Baca juga : Jokowi Minta Pengadaan dan Vaksinasi COVID-19 Tak Tergesa-gesa

"Kebanyakan orang yang terinfeksi, 90%, mengembangkan antibodi,” kata Joel Ernst, MD, pakar imunologi yang juga profesor di UCSF School of Medicine. Orang tanpa gejala, memiliki lebih sedikit antibodi dan mungkin tidak terdeteksi. Namun kebanyakan mereka juga mengambangkan respon imun termasuk antibodi penetralisir.

Peneliti telah menemukan bagaimana sel T merespon infeksi Covid-19. Beberapa faktor seperti keparahan penyakit, jenis kelamin pasien (wanita memiliki respon lebih tinggi) turut mempengaruhi. Ditemukan bahwa orang dengan respon sel T yang kuat mengalami penyakit yang lebih ringan.

Sebaliknya, orang dengan sel T yang lemah mengalami penyakit lebih berat. Temuan ini sekaligus menjelaskan, mengapa orang berusia 65 tahun keatas yang punya respon sel T lemah, berisiko tinggi menderita keparahan penyakit bahkan kematian. Imunitas tubuh semakin berkurang seiring pertambahan usia. Apa lagi yang peneliti ketahui? “Virus secara umum tidak bermutasi dengan cepat,” ujar Vardhana.

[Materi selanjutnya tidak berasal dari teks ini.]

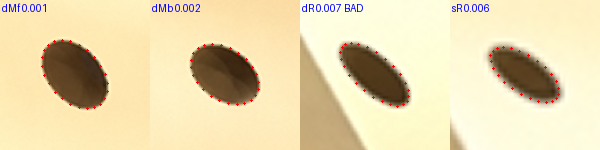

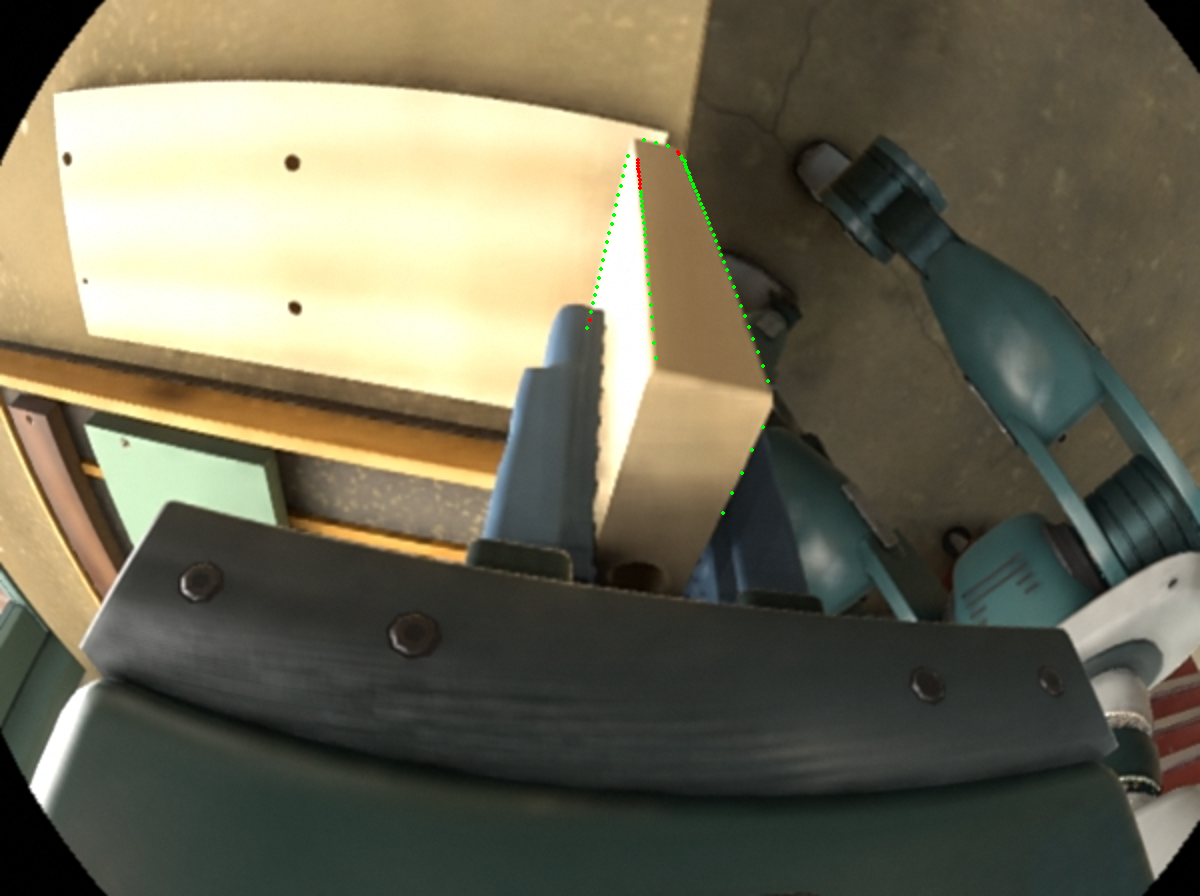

Ini adalah kabar baik bagi efikasi vaksin. Jika virus cepat berubah, vaksin bisa jadi tidak dapat melawannya. Penelitian lain menemukan, pasien Covid-19 dengan kasus berat,memproduksi antibodi selama empat bulan sejak mereka terkena gejala. Sayangnya, peneliti tidak yakin berapa kadar antibodi dalam darah untuk melindungi tubuh dari serangan virus.

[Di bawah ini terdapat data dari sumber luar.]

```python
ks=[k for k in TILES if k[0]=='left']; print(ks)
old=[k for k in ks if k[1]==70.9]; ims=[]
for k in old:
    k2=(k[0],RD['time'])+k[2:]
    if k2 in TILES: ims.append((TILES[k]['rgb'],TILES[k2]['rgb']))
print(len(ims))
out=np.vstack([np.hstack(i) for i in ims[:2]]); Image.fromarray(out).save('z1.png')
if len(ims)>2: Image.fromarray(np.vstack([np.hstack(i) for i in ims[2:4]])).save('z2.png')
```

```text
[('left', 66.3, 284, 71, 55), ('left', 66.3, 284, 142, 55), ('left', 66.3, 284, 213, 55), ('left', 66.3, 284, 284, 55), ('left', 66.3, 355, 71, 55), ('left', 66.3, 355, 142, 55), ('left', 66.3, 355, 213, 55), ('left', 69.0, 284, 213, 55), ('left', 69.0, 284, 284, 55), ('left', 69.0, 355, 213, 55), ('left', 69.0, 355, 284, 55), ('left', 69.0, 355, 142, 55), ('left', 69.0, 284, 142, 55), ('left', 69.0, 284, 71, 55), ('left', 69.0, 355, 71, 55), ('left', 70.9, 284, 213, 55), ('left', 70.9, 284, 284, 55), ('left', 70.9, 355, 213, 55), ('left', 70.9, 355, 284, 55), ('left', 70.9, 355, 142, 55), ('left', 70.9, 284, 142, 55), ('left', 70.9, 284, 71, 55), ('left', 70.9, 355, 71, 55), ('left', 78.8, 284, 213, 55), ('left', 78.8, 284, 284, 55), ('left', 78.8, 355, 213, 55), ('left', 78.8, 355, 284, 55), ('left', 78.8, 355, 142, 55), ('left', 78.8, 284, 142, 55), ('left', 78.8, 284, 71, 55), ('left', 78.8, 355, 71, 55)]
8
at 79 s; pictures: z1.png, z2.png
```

Nicolas Vabret, PhD dari Icahn School of Medicine, Mt. Sinai, mengatakan, tidak diketahui respon imun minimal untuk mencegah infeksi. “Padahal ini penting untuk pengembangan vaksin,” tutur Vabret. Satu hal lagi yang belum diketahui adalah seberapa sering reinfeksi akan muncul dan mengapa muncul.

Peneliti melihat empat kasus reinfeksi. Seperti dilaporkan di The Lancet Infectious Diseases, satu pasien dari empat kasus tersebut mengalami defisiensi imun. Dua yang lain malah mengalami infeksi yang lebih hebat dari infeksi yang pertama.

Peneliti juga menemukan, satu pasien dari empat orang, terinfeksi oleh strain yang berbeda dari kasus pertama. Oleh karena itu, terinfeksi bukan berarti menjadi jaminan imunitas total. Yang masih menjadi PR para peneliti ini adalah menemukan respon imun minimal yang membuat individu dapat melawan infeksi secara alami. Hal ini akan berguna untuk pengembangam vaksin. Sri noviarni
(wur)
Baca Berita Terkait Lainnya
Copyright ©2024 SINDOnews.com
All Rights Reserved
read/ rendering in 0.1284 seconds (0.1#10.140)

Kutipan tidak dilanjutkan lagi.